Волхв в Кряжевском нужен позарез. Причем сильный. Вот только что делать сильному волхву в глухом приполярном селе охотников-сабариков, с тремя иведскими кочевьями неподалеку? Вот именно, нечего. Поэтому больше года, от силы двух здесь никто не задерживается. Скучно тут ученому человеку. Наместник Балбаш это хорошо понимал. И отчего присланная этой весной на стажировку выпускница столичного волхвучилиша сбежала еще до наступления настоящих холодов, он тоже хорошо понимал. Вот только коренному северянину, сыну иведки и сабарского офицера пограничной стражи Балбашу за родные места было обидно.
То, что староурингайское начальство исхитрилось найти безработного волхва на полярную ночь гладя, было с родни чуду. Балбаш сильно подозревал, что ему опять подсунут бабу или алкаша. Пару месяцев назад он бы возмущался. Но теперь не до жиру, он будет рад любому.
Так что поднимаясь по скрипучим ступеням крыльца районной управы он с беззлобным превосходством старожила гадал к какой из двух традиционных крайностей склонен пришлый. Обычно новички приезжают на Север либо в шубе средь лета, либо в кожаных штиблетах средь зимы.
Начальство встретило наместника с той подчеркнутой жизнерадостностью, от которой у хоть сколько-нибудь внимательного человека тревожно екает сердце.
– Ох, чую, господин начальник, подсунешь ты мне нынче кадра, – начал прощупывать обстановку Балбаш.
– Тебе, хитровану, чего подсунешь, как же. А колдун сильный, не сомневался. И главное надолго. Боевой маг-рыцарь Империума сослан сюда на вечное поселение.
– И что он здесь делать станет?
– То же, что и все прочие делают: зимой спускать лавины и чистить дороги, летом гонять гнуса и упырей, по возможности лечить, втихаря подторговывать амулетами и браконьерничать помаленьку. Большее едва ли себе позволит. Во-первых, на нем охранных заклятий навешано как конфет на новогодней елке, не рыпнешься. Да и если не дурак, то на рудники не хочет, небось.
– А если дурак? – озадаченно уточнил Балбаш.

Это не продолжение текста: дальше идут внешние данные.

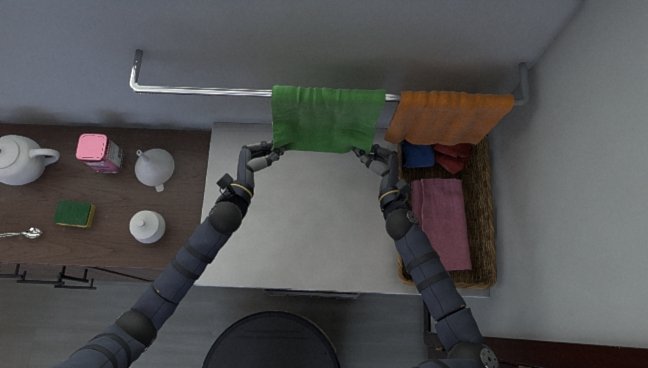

Наместник опешил настолько, что не нашелся чего и возразить. Он, конечно готов ко многому, но заполучить монстра, способного взглядом дома жечь и убивать ради удовольствия, ему совсем не улыбалось. В конце концов, у него семья не где-нибудь, а в Кряжевском живет.

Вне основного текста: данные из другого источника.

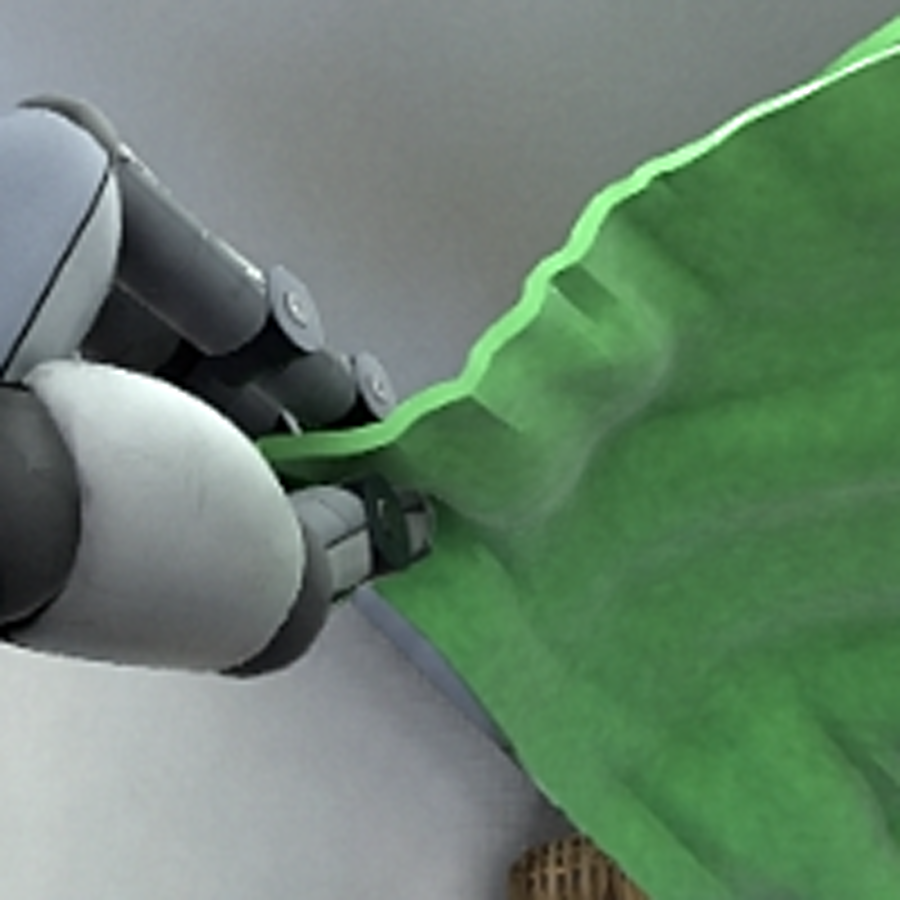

Начальство же оперативно расценило его молчание как знак согласия и сунуло кипу бумаг на подпись. Пока так и не нашедший, что возразить, наместник покорно подписывал многочисленные акты приемки-передачи ссыльного, конвоир ввел мага. Балбаш ожидал увидеть звероподобного, пышущего злобой амбала вроде виденной только на картинках гориллы-обезьяны. Но перед ним встал, держа в руках тощенький заплечный мешок, весьма среднего роста осунувшийся после непростой дороги человек с виду неполных тридцати лет. Скорее жилистая, чем накаченная фигура. От природы смуглая кожа после нескольких месяцев без солнца имеет нездоровую бледность. Волосы седые. Взгляд пустой и равнодушный. В общем Балбашу оставалось смачно ругнуться про себя и окончательно согласиться. Ну не показывать же, что он боится этого обормота, в конце концов!
Оглядев для порядка явно казенную, причем недавно выданную и не обмявшуюся еще по фигуре, но вполне добротную, по сезону одежду мага, наместник удовлетворённо кивнул.

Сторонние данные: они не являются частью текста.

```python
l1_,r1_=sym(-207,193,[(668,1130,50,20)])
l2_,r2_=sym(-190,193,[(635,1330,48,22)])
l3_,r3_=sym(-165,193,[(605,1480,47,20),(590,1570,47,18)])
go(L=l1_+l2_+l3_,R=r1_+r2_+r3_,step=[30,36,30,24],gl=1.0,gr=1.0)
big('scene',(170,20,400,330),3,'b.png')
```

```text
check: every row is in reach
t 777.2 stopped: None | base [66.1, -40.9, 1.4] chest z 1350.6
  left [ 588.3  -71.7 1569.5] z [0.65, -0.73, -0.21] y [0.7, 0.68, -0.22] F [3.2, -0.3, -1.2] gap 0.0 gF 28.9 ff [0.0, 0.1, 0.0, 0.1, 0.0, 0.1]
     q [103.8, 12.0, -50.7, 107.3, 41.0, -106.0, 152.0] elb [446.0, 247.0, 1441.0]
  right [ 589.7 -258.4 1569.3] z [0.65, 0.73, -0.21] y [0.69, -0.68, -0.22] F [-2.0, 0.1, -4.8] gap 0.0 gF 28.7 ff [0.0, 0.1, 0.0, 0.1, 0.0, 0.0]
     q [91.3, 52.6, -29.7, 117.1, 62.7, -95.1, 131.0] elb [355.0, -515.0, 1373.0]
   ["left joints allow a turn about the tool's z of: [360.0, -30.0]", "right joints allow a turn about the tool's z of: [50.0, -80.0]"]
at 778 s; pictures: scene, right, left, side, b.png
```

– Ну, что, поехали что ли?
Ссыльный молча закинул мешок на плечо и вышел следом.
Неумело устроившийся на непривычных нартах пассажир молчал. Да что там молчал, лишний раз в сторону ловко управляющегося с брехливой упряжкой Балбаша смотреть опасался. Что здорово улучшило настроение наместника. Похоже рога магу пообломали основательно. Парень до сих пор не чает, как жив остался, а значит нарываться не станет.